Gianni Alemanno
Bisognerà aspettare ottobre per sapere se Gianni Alemanno fonderà un nuovo partito. Per ora l’ex ministro dell’Agricoltura ed ex sindaco di Roma, già uomo forte di An, non più iscritto a Fratelli d’Italia dal 2014, si sta muovendo per allargare il perimetro del suo comitato “Fermare la guerra”, che già dal nome spiega quale debba essere, secondo lui, la posizione dell’Italia sul conflitto in Ucraina: l’opposto della linea pro-Kiev adottata dal nostro esecutivo e ribadita dal premier Meloni nel suo viaggio a Washington. Alemanno da mesi va dicendo che «l’appiattimento dell’Italia sulla linea oltranzista a favore dell’invio di armi è incomprensibile», ma non ci sta a farsi chiamare pacifista, preferisce «anti-imperialista»; per questo si è messo alla ricerca di tutti coloro che hanno lo stesso approccio «non allineato al draghismo di Palazzo Chigi», non solo in tema di Ucraina, ma anche di Covid, economia e sociale. Da qui, il suo attivismo per compattare il fronte degli scettici di destra, con grillini delusi e leghisti a disagio, oltre a No vax e super cattolici: un “fritto misto” di cui si è avuto un assaggio ad Orvieto con il “Forum dell’Indipendenza italiana”, a luglio. Il bis dovrebbe tenersi a settembre ad Assisi, stavolta sotto la regia dell’ex senatore Simone Pillon della Lega. Se l’operazione dovesse funzionare e dare vita a un nuovo partitino, il primo banco di prova saranno le Europee, ma Alemanno, da esperto scalatore, sa che superare la soglia di sbarramento del 4% non è una passeggiata. Contattato da Libero prima di una arrampicata sul Gran Sasso, smentisce di volere creare una formazione a destra di Fratelli d’Italia: «Non voglio fare la destra della destra», spiega.
E allora cosa vuole fare?
«Voglio riunire tutti quelli del centrodestra, e non solo, che si aspettavano un cambiamento rispetto alle politiche di Mario Draghi e invece, dopo quasi un anno di governo Meloni, hanno visto che questo cambiamento non c’è. A Orvieto abbiamo riunito la destra sociale e molti “mondi del dissenso” per stilare un “manifesto” sul quale stiamo raccogliendo molte adesioni. Se in autunno il governo non cambierà linea, a ottobre creeremo un movimento politico che darà voce a tutto quello che, allo stato attuale, è stato cancellato da Fdi, cioè la destra sociale e la difesa della sovranità nazionale».

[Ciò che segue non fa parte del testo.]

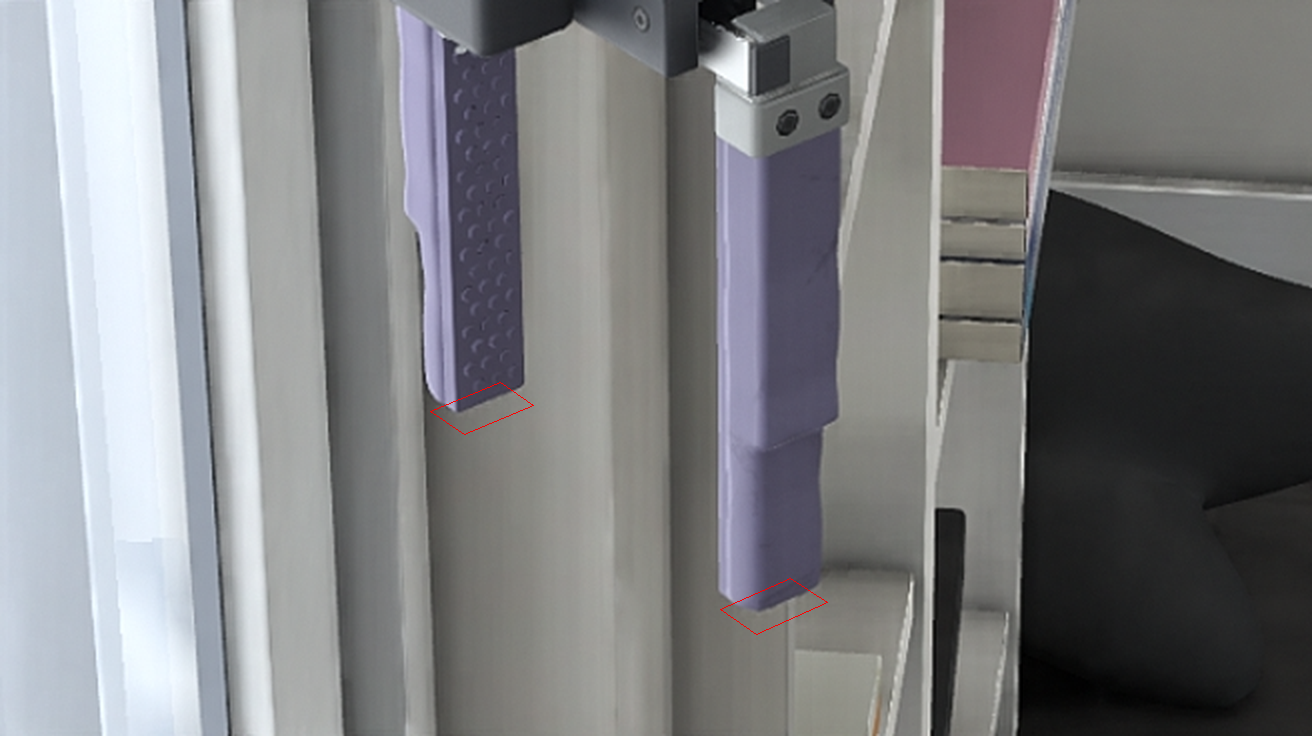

Vuole rifare la destra sociale?
«Attenzione: se faremo qualcosa non sarà la destra della destra, ma un movimento aperto a tutti coloro che si aspettano un vero cambiamento, quindi anche chi viene da sinistra, dal Movimento Cinquestelle e chi vorrà».
Quindi se questa creatura politica dovesse nascere non avrà nel simbolo e nel nome riferimenti alla destra sociale?
«Assolutamente no».
I suoi compagni di avventura sono no vax, ultra cattolici del Family day, pacifisti. Intende riposizionarsi sconfinando anche a sinistra?

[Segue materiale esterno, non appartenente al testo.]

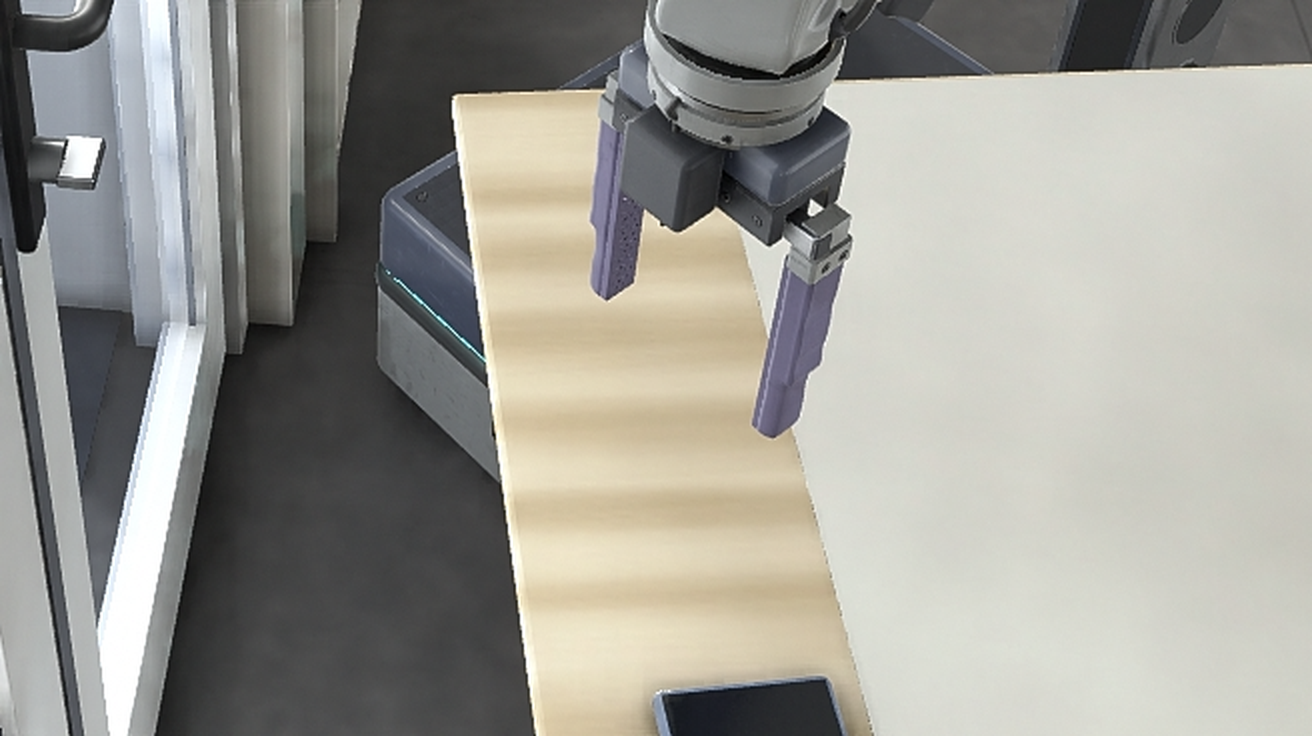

«Spostarmi a sinistra no, per carità. Semmai il tema è chele categorie politiche destra e sinistra sono ormai superate. Bisogna parlare dei problemi sociali, che non hanno etichette».
Perché aspetta ottobre?
«Innanzitutto dobbiamo vedere se cambierà questa linea suicida del governo: mai visto un governo così schiacciato sulle posizioni atlantiche».
Ma lei si augura la Nato fuori dall’Italia e l’Italia fuori dalla Nato?
«No, non si tratta di uscire dall’alleanza atlantica, ma di prendere una posizione di pace. Io voglio che la Nato faccia quello che c’è scritto nel Trattato. La Nato è un’alleanza difensiva, non è il poliziotto del mondo».
Sa che sembra di sentire parlare Travaglio, Santoro e Marco Rizzo?
«Infatti con Travaglio abbiamo fatto un convegno insieme. Ma quando ci sono grandi temi che riguardano l’interesse nazionale, non devono esserci steccati, sono trasversali. Ho specificato che non vogliamo fare la destra della destra. Sulla guerra, poi, vediamo da una parte il Pd a braccetto con la Meloni, e dall’altra io e Conte che la pensiamo allo stesso modo».
E questo non le crea imbarazzo?
«Assolutamente no».
Avrà intuito, però, che Giorgia Meloni non intende retrocedere dalla linea atlantista.
«Ne sono convinto pure io, purtroppo. Ma siccome questo governo è pieno di amici e di persone che hanno avuto un percorso come il mio, la speranza è l’ultima a morire. Temo però che il premier andrà avanti con questa politica guerrafondaia perché c’è la convinzione che per contare, a livello internazionale, bisogna seguire gli Usa. Ma oggi la situazione mondiale è mutata e bisogna prenderne atto».
Di cosa bisogna prendere atto?
«Del fatto che siamo in un mondo multipolare, ci sono altri Paesi che stanno emergendo, penso ai Brics, pensiamo al mondo islamico e africano. Di fronte a questi nuovi poli che stanno emergendo, Giorgia ha scelto invece di blindarsi nella ridotta occidentale che vuole mantenere la centralità degli Stati Uniti. Pensa, probabilmente, che questo sia l’unico modo per essere considerata e non odiata dai mercati, ma secondo me il mondo è profondamente cambiato».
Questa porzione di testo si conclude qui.